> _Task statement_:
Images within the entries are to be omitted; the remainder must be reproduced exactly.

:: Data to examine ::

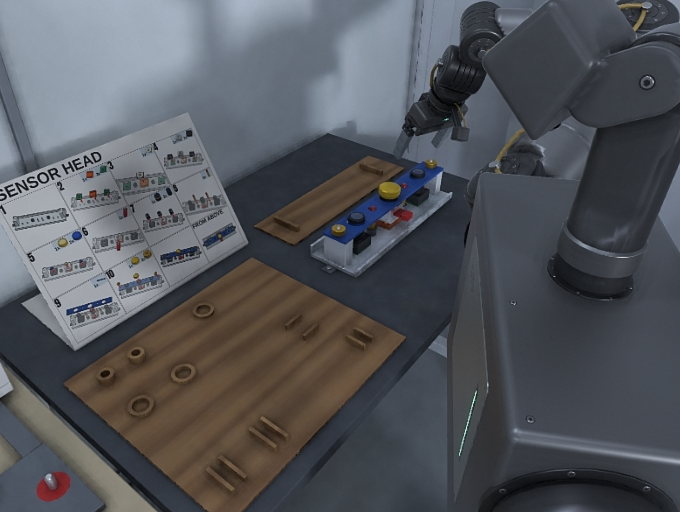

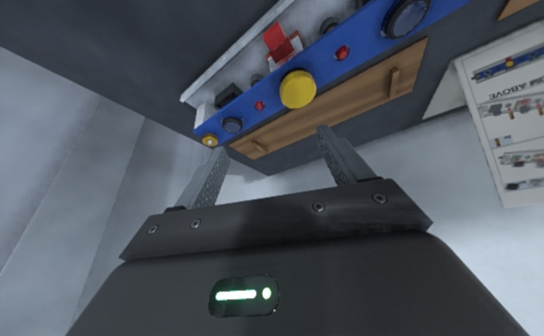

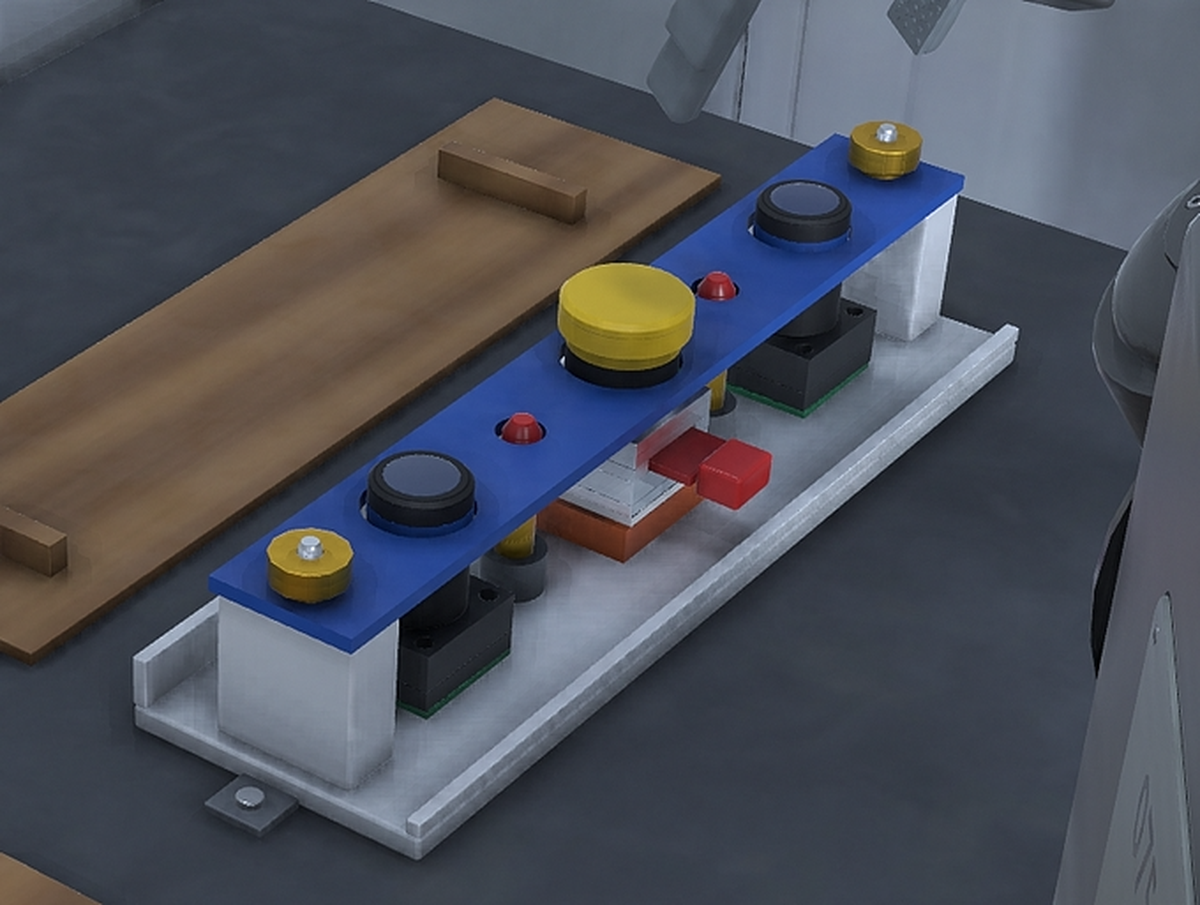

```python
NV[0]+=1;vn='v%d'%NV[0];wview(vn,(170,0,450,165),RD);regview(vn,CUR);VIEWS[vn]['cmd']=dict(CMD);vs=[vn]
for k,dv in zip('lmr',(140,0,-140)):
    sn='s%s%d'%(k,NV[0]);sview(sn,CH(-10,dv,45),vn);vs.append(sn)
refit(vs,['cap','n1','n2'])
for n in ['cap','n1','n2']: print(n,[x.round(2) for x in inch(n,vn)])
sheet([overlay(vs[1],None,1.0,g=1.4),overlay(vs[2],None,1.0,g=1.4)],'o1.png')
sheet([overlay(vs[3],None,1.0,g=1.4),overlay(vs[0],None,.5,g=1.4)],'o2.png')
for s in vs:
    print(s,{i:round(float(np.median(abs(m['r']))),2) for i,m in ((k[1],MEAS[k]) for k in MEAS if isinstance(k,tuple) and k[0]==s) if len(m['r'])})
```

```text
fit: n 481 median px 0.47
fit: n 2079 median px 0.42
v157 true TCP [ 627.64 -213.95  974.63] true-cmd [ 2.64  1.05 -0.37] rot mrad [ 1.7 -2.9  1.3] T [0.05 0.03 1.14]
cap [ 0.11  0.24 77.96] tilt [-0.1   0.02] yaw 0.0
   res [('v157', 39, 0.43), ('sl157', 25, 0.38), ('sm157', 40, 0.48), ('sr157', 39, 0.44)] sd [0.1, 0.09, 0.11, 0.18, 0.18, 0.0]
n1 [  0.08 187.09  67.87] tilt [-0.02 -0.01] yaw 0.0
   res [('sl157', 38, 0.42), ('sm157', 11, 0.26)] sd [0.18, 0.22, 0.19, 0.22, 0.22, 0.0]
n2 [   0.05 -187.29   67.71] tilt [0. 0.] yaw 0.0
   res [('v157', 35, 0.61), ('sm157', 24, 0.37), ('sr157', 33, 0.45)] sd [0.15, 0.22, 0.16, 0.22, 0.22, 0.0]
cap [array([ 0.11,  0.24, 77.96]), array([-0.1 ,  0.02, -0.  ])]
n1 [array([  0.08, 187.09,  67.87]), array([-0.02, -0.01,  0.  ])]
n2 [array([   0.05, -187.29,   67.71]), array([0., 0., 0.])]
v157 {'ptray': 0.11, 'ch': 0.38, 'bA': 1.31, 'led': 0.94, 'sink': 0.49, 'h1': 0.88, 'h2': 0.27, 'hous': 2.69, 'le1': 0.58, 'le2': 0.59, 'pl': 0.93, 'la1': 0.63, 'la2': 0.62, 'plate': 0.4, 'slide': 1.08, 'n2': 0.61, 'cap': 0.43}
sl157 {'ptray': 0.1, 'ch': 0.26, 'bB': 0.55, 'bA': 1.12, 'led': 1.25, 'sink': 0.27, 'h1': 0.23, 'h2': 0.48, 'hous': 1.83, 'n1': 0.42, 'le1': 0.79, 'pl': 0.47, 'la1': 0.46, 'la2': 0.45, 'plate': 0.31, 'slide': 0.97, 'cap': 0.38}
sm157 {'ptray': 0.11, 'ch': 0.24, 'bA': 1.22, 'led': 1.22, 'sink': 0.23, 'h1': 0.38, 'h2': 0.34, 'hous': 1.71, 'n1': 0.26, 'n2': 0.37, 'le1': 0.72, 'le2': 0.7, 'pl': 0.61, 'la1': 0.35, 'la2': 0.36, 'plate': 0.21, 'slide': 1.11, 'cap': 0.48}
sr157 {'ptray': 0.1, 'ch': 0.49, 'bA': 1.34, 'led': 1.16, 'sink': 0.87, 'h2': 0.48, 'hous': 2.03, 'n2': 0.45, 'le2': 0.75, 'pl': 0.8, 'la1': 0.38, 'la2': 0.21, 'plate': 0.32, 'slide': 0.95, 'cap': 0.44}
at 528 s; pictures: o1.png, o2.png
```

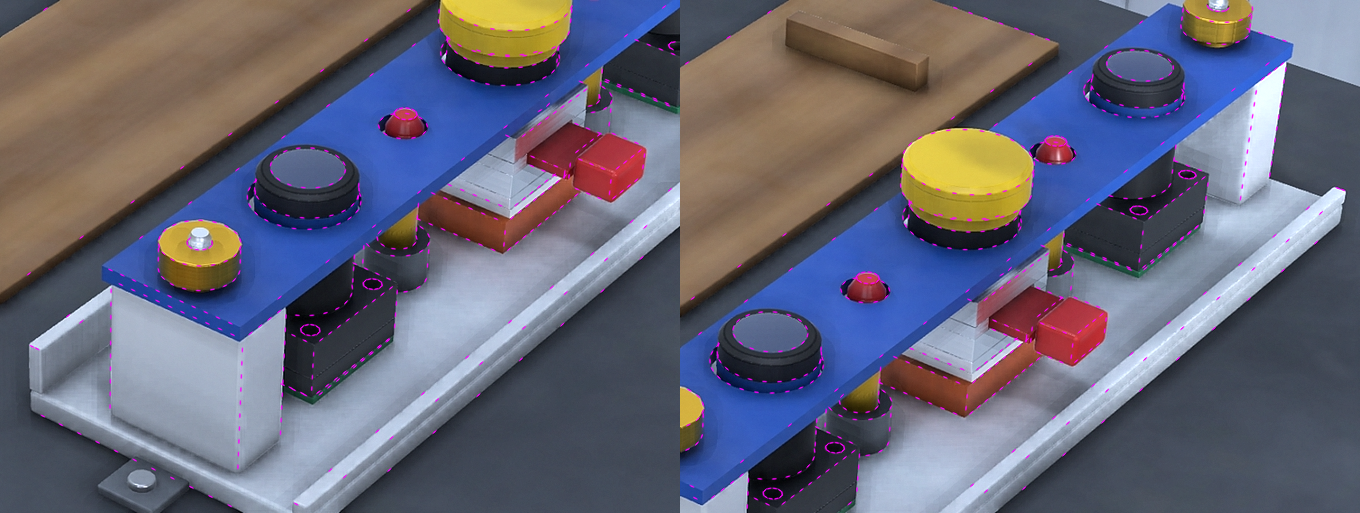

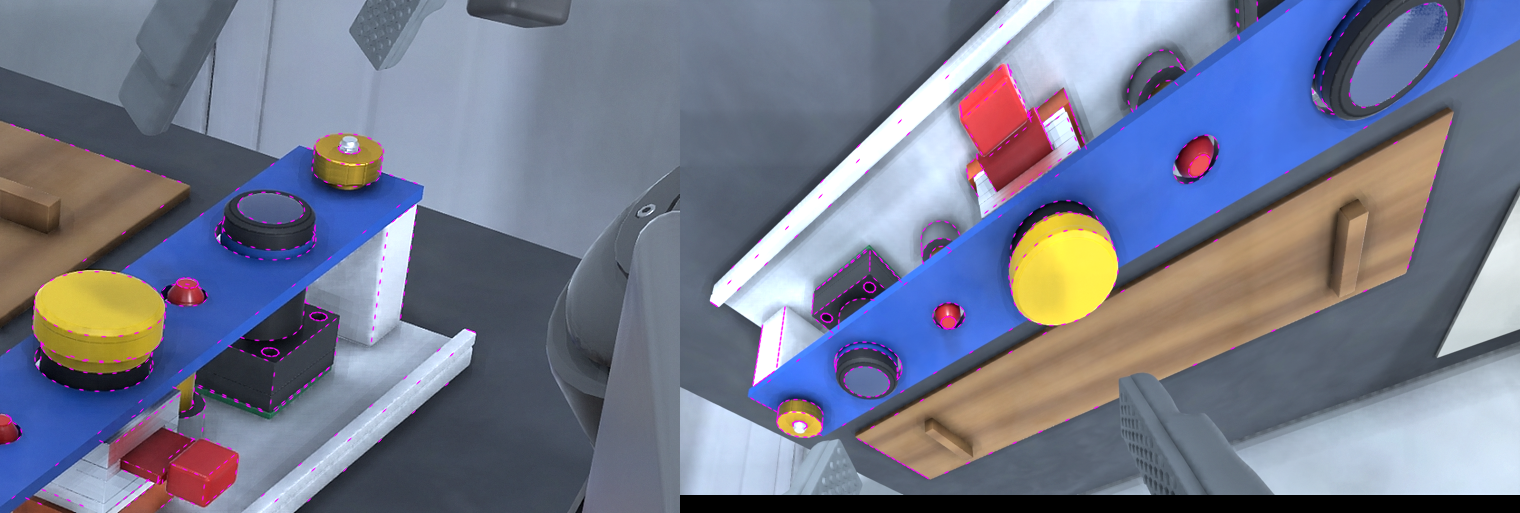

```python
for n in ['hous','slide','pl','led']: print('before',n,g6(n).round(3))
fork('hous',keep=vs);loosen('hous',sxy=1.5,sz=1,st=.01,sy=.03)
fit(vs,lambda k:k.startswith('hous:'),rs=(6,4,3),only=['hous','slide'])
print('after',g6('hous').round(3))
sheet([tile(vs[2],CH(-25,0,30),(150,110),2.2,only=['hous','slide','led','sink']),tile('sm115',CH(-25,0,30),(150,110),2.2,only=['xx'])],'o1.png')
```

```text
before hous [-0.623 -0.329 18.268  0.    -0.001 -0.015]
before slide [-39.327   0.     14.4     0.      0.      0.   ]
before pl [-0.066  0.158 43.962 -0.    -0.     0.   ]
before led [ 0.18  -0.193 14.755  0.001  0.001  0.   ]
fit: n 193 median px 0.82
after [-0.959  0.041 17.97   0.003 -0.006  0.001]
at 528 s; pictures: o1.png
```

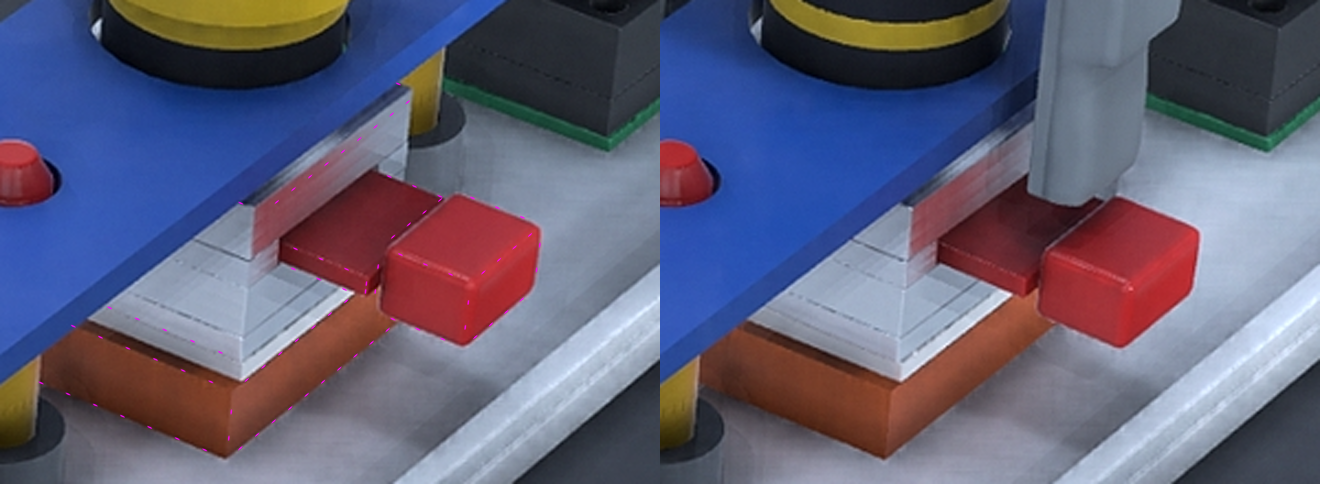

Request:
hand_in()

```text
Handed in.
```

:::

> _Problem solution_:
```python
NV[0]+=1;vn='v%d'%NV[0];wview(vn,(170,0,450,165),RD);regview(vn,CUR);VIEWS[vn]['cmd']=dict(CMD);vs=[vn]
for k,dv in zip('lmr',(140,0,-140)):
    sn='s%s%d'%(k,NV[0]);sview(sn,CH(-10,dv,45),vn);vs.append(sn)
refit(vs,['cap','n1','n2'])
for n in ['cap','n1','n2']: print(n,[x.round(2) for x in inch(n,vn)])
sheet([overlay(vs[1],None,1.0,g=1.4),overlay(vs[2],None,1.0,g=1.4)],'o1.png')
sheet([overlay(vs[3],None,1.0,g=1.4),overlay(vs[0],None,.5,g=1.4)],'o2.png')
for s in vs:
    print(s,{i:round(float(np.median(abs(m['r']))),2) for i,m in ((k[1],MEAS[k]) for k in MEAS if isinstance(k,tuple) and k[0]==s) if len(m['r'])})
```

```text
fit: n 481 median px 0.47
fit: n 2079 median px 0.42
v157 true TCP [ 627.64 -213.95  974.63] true-cmd [ 2.64  1.05 -0.37] rot mrad [ 1.7 -2.9  1.3] T [0.05 0.03 1.14]
cap [ 0.11  0.24 77.96] tilt [-0.1   0.02] yaw 0.0
   res [('v157', 39, 0.43), ('sl157', 25, 0.38), ('sm157', 40, 0.48), ('sr157', 39, 0.44)] sd [0.1, 0.09, 0.11, 0.18, 0.18, 0.0]
n1 [  0.08 187.09  67.87] tilt [-0.02 -0.01] yaw 0.0
   res [('sl157', 38, 0.42), ('sm157', 11, 0.26)] sd [0.18, 0.22, 0.19, 0.22, 0.22, 0.0]
n2 [   0.05 -187.29   67.71] tilt [0. 0.] yaw 0.0
   res [('v157', 35, 0.61), ('sm157', 24, 0.37), ('sr157', 33, 0.45)] sd [0.15, 0.22, 0.16, 0.22, 0.22, 0.0]
cap [array([ 0.11,  0.24, 77.96]), array([-0.1 ,  0.02, -0.  ])]
n1 [array([  0.08, 187.09,  67.87]), array([-0.02, -0.01,  0.  ])]
n2 [array([   0.05, -187.29,   67.71]), array([0., 0., 0.])]
v157 {'ptray': 0.11, 'ch': 0.38, 'bA': 1.31, 'led': 0.94, 'sink': 0.49, 'h1': 0.88, 'h2': 0.27, 'hous': 2.69, 'le1': 0.58, 'le2': 0.59, 'pl': 0.93, 'la1': 0.63, 'la2': 0.62, 'plate': 0.4, 'slide': 1.08, 'n2': 0.61, 'cap': 0.43}
sl157 {'ptray': 0.1, 'ch': 0.26, 'bB': 0.55, 'bA': 1.12, 'led': 1.25, 'sink': 0.27, 'h1': 0.23, 'h2': 0.48, 'hous': 1.83, 'n1': 0.42, 'le1': 0.79, 'pl': 0.47, 'la1': 0.46, 'la2': 0.45, 'plate': 0.31, 'slide': 0.97, 'cap': 0.38}
sm157 {'ptray': 0.11, 'ch': 0.24, 'bA': 1.22, 'led': 1.22, 'sink': 0.23, 'h1': 0.38, 'h2': 0.34, 'hous': 1.71, 'n1': 0.26, 'n2': 0.37, 'le1': 0.72, 'le2': 0.7, 'pl': 0.61, 'la1': 0.35, 'la2': 0.36, 'plate': 0.21, 'slide': 1.11, 'cap': 0.48}
sr157 {'ptray': 0.1, 'ch': 0.49, 'bA': 1.34, 'led': 1.16, 'sink': 0.87, 'h2': 0.48, 'hous': 2.03, 'n2': 0.45, 'le2': 0.75, 'pl': 0.8, 'la1': 0.38, 'la2': 0.21, 'plate': 0.32, 'slide': 0.95, 'cap': 0.44}
at 528 s; pictures: o1.png, o2.png
```



```python
for n in ['hous','slide','pl','led']: print('before',n,g6(n).round(3))
fork('hous',keep=vs);loosen('hous',sxy=1.5,sz=1,st=.01,sy=.03)
fit(vs,lambda k:k.startswith('hous:'),rs=(6,4,3),only=['hous','slide'])
print('after',g6('hous').round(3))
sheet([tile(vs[2],CH(-25,0,30),(150,110),2.2,only=['hous','slide','led','sink']),tile('sm115',CH(-25,0,30),(150,110),2.2,only=['xx'])],'o1.png')
```

```text
before hous [-0.623 -0.329 18.268  0.    -0.001 -0.015]
before slide [-39.327   0.     14.4     0.      0.      0.   ]
before pl [-0.066  0.158 43.962 -0.    -0.     0.   ]
before led [ 0.18  -0.193 14.755  0.001  0.001  0.   ]
fit: n 193 median px 0.82
after [-0.959  0.041 17.97   0.003 -0.006  0.001]
at 528 s; pictures: o1.png
```


Request:
hand_in()

```text
Handed in.
```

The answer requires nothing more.